Mensch !(メンシュ! まったく、もう!) 全部で320キロもあるの!

 ポンピドゥーセンターのすぐ脇にあるドイツ語書店〈Marissal-Bücher〉に足を踏み入れると、店主のペトラ・クランジェルさんが積み上げられた段ボールの山と格闘していた。ドイツから前日到着するものが、渋滞などで遅れて届いたらしい。その間も電話が鳴り続け、ドイツ語での対応に追われる。パリやフランクフルトの国際ブックフェアにも出品しているため、準備にも忙しい。
 カフカやヘッセなどのポスターが掲げられた店内はドイツ語の原書、語学書や辞書、そして仏訳されたドイツ関連の書籍のコーナーに分かれている。とくに語学教材の揃えは豊富で、色々なアドバイスも受けられるから、ドイツ語を始めるならここに足を運ぶといいかもしれない。
 1981年の開業以来、〈Marissal-Bücher〉はパリにあるドイツ語書店として中心的な役割を果たしてきた。客層はやはりドイツ語学習者が多いようだが、個人客だけでなく重要な法人客もいる。図書館はもちろん、16区のゲーテ学院などの語学学校、ルーヴル美術館の資料部などからも注文が入るという。
 他の外国語書店と同様、ドイツ語書店でもアマゾンなどインターネット上の販売サイトがやはり脅威となっているようだ。ネットのおかげで、本国の卸業者との受発注など店の業務がやりやすくなったのはありがたいが、陸続きのドイツともなれば送料や配達日数も手ごろで、大量販売による値下げもあるから、客は販売サイトへと流れていってしまう。旧来の書店の販売形式で太刀打ちすることはできない。事実、モンマルトルにあるもう一軒の同業者も近々店をたたむという。
 だが、母国語の本を手にとって選ぶ楽しみは代えがたいもの。在仏のドイツ人たちもよく店に来る。
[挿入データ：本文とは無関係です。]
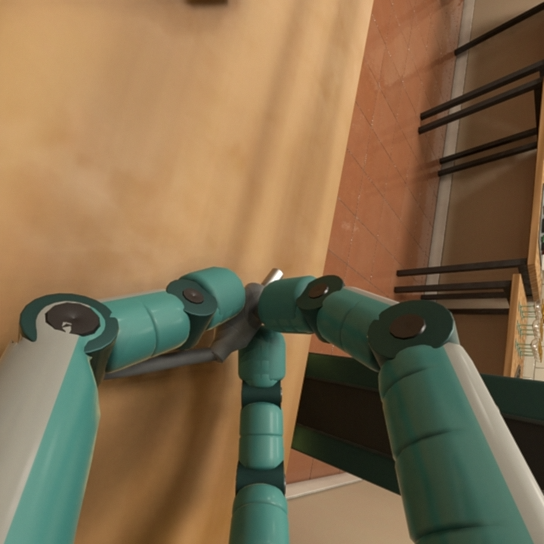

隣国ゆえに人の行き来も多いから、結ばれる男女も当然多い。〈Marrisal-Bücher〉の大事なお客さんには、そんな独仏カップルの子供たちもいる。児童書の棚の前でエンデの『モモ』を見つけて「懐かしい」と喜んでいると、「それは、もう古典の部類よ」と言って新刊の絵本などを見せてくれた。
 「パリだからよく売れるドイツ語の本はあるか?」と聞くと、待ってましたといわんばかりにショーウィンドーの中から一冊の本を取ってくれた。独仏の日常文化の違いを紹介したARTEのテレビ番組〈KaramboLaGe〉を書籍化したもの。独仏カップルがよく買っていき、楽しむのだという。
 「さて」と、段ボールの山を前に背筋を伸ばすぺトラさんの横顔を見ながら、「たしか活版印刷を発明したグーテンベルクもドイツ人だったな」などと思ってみたりした。(康)
Marissal Bücher-Librairie allemande
 42 rue Rambuteau 3e  01.4274.3747
●おすすめのレストラン
Le Stub :  31 rue de Richelieu 1er
01.4260.0985  www.lestube.fr
ぺトラさんいわく「高級ファストフード感覚で典型的なドイツ料理が食べられる」。ブレッゼルとソーセージがついた6€のビールセットもあり、仕事の後の一杯に最適。